During the Term, the Company agrees to pay Employee a base salary at
the rate of Two Million Dollars (US $2,000,000.00) per year (as in effect from
time to time, the "Base Salary"). Such salary shall be earned monthly and shall
be payable in periodic installments no less frequently than monthly in
accordance with the Company's customary practices. Amounts payable shall be
reduced by standard withholding and other authorized deductions.
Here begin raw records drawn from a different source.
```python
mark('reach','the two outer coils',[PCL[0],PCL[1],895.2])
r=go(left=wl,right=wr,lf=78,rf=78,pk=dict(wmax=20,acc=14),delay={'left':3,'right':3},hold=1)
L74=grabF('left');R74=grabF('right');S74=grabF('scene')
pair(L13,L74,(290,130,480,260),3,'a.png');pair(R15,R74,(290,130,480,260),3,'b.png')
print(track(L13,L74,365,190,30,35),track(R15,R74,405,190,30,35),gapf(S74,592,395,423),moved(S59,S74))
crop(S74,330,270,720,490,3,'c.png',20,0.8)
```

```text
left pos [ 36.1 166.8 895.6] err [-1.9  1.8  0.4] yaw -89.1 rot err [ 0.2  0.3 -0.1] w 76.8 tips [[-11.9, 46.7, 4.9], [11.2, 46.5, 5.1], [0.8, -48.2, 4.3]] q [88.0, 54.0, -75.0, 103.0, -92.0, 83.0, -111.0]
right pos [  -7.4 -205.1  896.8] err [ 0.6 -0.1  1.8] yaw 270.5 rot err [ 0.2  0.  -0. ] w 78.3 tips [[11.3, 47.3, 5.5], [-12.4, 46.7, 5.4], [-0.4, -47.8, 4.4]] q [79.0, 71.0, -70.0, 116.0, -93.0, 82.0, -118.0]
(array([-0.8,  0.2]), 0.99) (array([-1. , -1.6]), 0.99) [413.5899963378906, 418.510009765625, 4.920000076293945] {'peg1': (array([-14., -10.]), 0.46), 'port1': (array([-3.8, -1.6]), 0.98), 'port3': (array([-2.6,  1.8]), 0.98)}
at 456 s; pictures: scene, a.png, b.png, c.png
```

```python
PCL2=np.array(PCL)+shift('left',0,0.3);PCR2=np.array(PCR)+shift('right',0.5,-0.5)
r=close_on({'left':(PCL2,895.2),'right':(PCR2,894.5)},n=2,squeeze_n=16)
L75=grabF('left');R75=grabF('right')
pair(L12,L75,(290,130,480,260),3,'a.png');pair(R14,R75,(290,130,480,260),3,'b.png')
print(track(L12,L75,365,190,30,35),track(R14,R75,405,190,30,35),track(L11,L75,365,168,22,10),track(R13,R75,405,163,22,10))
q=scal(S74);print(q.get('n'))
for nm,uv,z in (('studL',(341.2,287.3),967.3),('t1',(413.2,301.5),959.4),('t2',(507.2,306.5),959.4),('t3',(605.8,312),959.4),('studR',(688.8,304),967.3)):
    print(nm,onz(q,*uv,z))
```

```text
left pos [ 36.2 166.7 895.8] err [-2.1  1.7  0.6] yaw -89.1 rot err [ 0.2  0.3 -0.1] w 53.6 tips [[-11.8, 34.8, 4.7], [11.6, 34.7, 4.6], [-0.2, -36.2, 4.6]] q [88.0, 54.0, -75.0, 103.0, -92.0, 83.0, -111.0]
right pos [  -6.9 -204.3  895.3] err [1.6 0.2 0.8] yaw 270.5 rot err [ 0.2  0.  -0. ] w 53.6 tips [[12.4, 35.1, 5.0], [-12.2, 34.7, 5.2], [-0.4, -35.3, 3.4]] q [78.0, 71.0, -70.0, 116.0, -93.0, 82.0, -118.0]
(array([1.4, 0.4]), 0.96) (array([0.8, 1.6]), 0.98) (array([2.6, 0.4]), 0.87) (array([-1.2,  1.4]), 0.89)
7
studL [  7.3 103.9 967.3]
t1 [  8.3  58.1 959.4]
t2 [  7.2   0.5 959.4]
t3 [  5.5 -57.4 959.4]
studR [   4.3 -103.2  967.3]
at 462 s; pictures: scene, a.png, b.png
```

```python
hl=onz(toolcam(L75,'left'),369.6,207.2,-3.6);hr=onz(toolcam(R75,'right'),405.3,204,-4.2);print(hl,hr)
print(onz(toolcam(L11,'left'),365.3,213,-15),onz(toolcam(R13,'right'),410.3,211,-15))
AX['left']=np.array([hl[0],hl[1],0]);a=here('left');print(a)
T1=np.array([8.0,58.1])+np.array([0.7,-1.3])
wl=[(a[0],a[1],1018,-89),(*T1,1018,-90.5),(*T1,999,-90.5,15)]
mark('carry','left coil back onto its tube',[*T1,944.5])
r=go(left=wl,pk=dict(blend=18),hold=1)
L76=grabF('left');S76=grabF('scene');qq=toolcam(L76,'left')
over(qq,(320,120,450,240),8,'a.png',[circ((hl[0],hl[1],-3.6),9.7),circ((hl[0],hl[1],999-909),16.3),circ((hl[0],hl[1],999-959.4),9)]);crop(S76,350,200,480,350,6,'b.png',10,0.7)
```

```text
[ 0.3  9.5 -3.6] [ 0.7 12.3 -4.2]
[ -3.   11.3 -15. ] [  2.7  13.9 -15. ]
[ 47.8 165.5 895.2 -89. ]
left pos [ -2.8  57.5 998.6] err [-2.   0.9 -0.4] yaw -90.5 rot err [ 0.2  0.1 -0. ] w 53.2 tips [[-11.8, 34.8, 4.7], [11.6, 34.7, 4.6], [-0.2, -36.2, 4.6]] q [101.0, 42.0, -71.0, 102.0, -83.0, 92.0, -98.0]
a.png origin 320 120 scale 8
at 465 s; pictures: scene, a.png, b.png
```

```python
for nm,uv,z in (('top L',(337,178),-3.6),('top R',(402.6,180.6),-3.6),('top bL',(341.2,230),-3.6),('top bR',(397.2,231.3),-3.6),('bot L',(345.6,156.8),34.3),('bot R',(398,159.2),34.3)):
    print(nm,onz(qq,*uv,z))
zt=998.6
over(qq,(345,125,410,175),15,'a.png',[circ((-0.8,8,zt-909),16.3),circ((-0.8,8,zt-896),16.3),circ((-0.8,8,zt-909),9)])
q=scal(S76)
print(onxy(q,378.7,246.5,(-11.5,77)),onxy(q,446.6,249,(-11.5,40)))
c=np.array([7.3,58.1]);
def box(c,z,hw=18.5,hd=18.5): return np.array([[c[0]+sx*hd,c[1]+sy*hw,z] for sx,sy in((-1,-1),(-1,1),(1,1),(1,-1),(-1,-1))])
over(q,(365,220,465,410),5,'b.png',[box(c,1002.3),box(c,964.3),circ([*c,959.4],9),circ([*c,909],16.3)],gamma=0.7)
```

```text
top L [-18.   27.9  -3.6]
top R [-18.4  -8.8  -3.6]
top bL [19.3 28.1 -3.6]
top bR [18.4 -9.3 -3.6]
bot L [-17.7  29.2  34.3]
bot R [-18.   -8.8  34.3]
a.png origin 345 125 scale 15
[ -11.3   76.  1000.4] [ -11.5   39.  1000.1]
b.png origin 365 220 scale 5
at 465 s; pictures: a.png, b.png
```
During the
Term, the Company Board shall review the Base Salary at least annually and may,
but need not, increase the Base Salary in its sole and absolute discretion.
Under no circumstances may the Base Salary as in effect at any time be reduced.
(b) Bonuses.
During the Term, Employee shall be entitled to receive such bonuses as
the Company Board may, but need not, from time to time grant to Employee in its
sole and absolute discretion.
(c) Stock Options and other Equity Awards.
(i) As of the first anniversary of the Effective Date, the Company
shall grant to Employee three million three hundred thirty-three thousand three
hundred and thirty-four (3,333,334) nonqualified stock options under the
Company's 1994 Stock Incentive Plan, as amended (the "SIP"), in accordance with
the terms and conditions set forth in the Initial Stock Option Agreement
attached hereto as Exhibit A.
(ii) As of the second anniversary of the Effective Date, the
Company shall grant to Employee three million three hundred thirty-three
thousand three hundred and thirty-three (3,333,333) nonqualified stock options
under the SIP in accordance with the terms and conditions set forth in the
Second Stock Option Agreement attached hereto as Exhibit B.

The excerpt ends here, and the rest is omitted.